35 of 37 people found the following review helpful By Leonard Moskowitz on January 31, 2007
Format: Paperback
Before I start reading a book I don't know if I'll be moved to write a review. But when I find myself making notes in the margins as I read (as I did with this one), there's a good chance that I'll review the book to help others decide if the book will be useful to them.

James Ishmael Ford's fine book "Zen Master Who?" is worth reading if you want a bit of information about who's who in the Western Zen Buddhist world, how it got the way it is and where it might be heading.

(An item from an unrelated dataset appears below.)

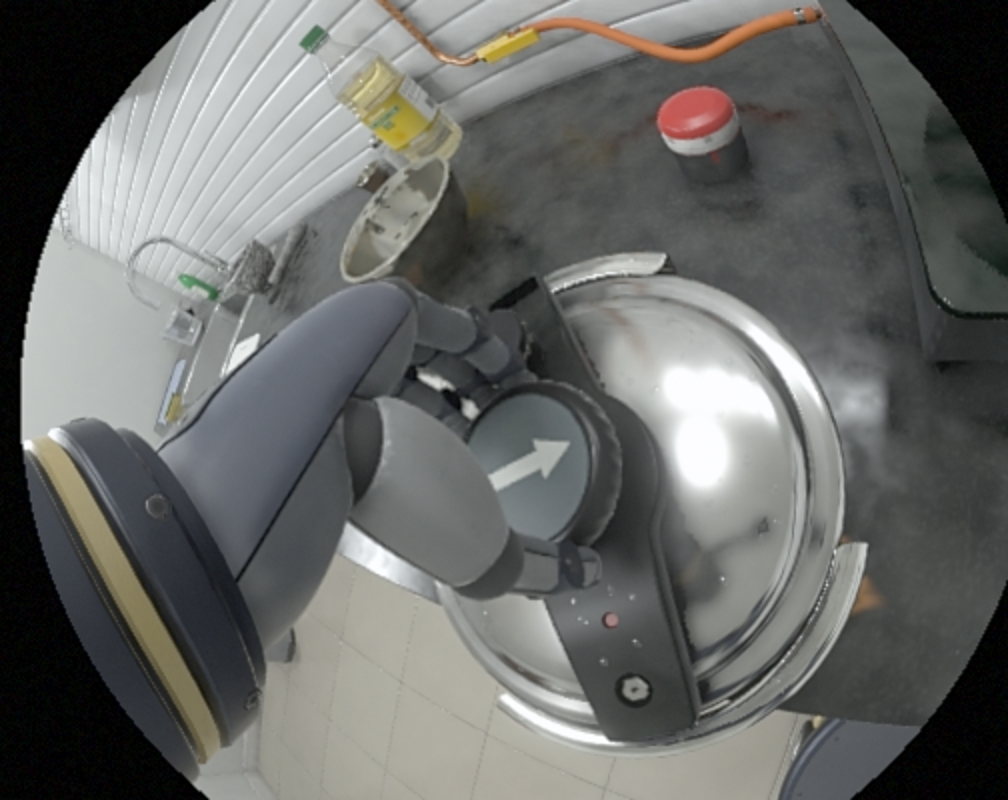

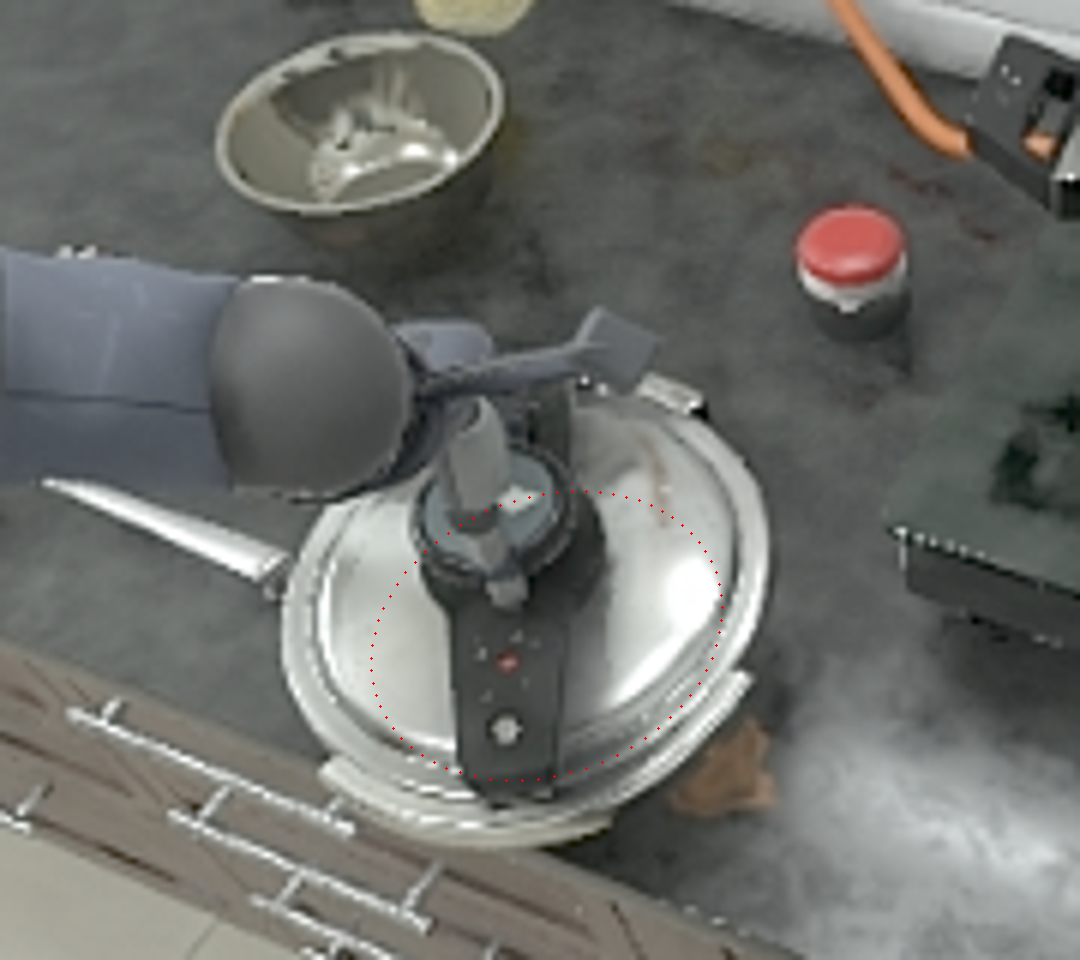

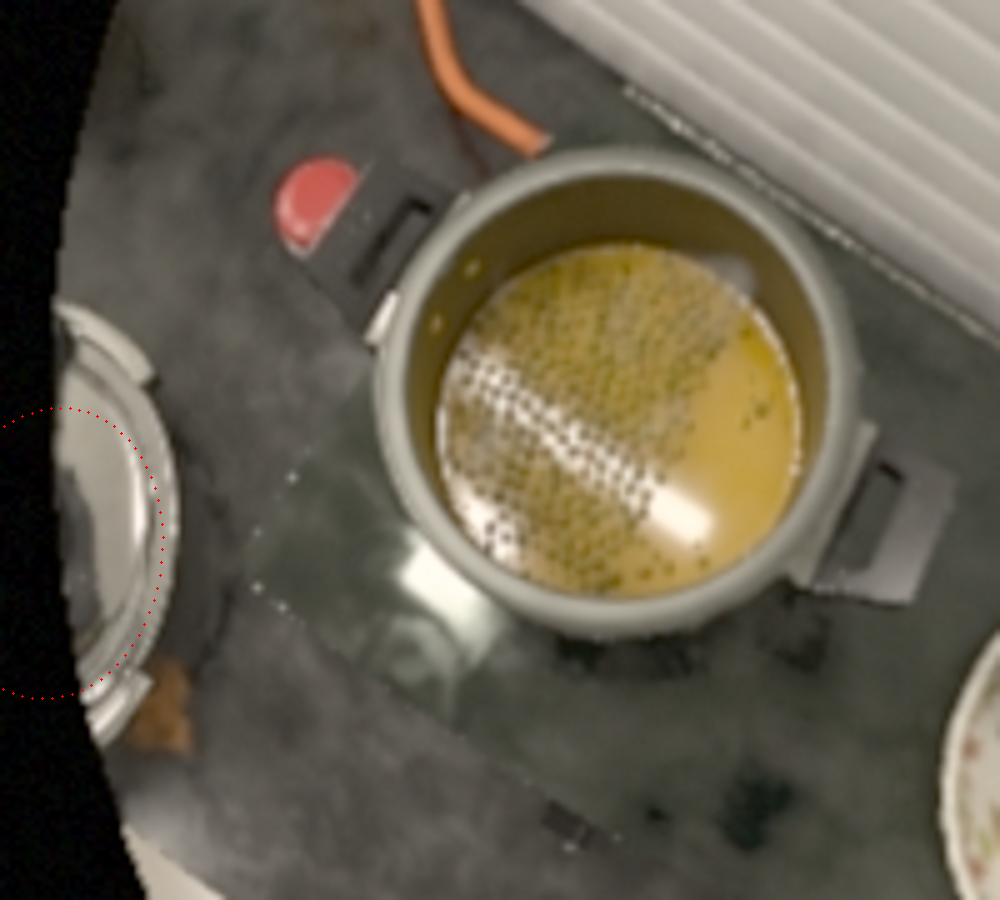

It's written in three parts. The first restates what he calls the Buddhist founding "myths". The second tries to to give us a feel for the story of the people who brought Zen to the West from China, Japan, Korea and Vietnam, concentrating a bit more on Japan, as to-date the Japanese have had the most visible impact on establishing Zen in the West. The third and shortest part discusses the directions in which Zen in the West may be headed.

My most serious criticism? I felt that Ford's description of the last few generations of Zen Masters was not even-handed. I didn't appreciate how the serious character failings (e.g., inappropriate sexual relationships, substance abuse, financial misdeeds) of some Zen Masters were described in some depth while others were only mentioned in passing and those of many others (including his teachers) were omitted completely.

In the same vein, he glosses over the critical discussion of what "enlightenment" means in the context of unethical behavior by simply saying that Zen Masters are not perfect masters, not "gurus" and are subject to the same desires and temptations that all of us face.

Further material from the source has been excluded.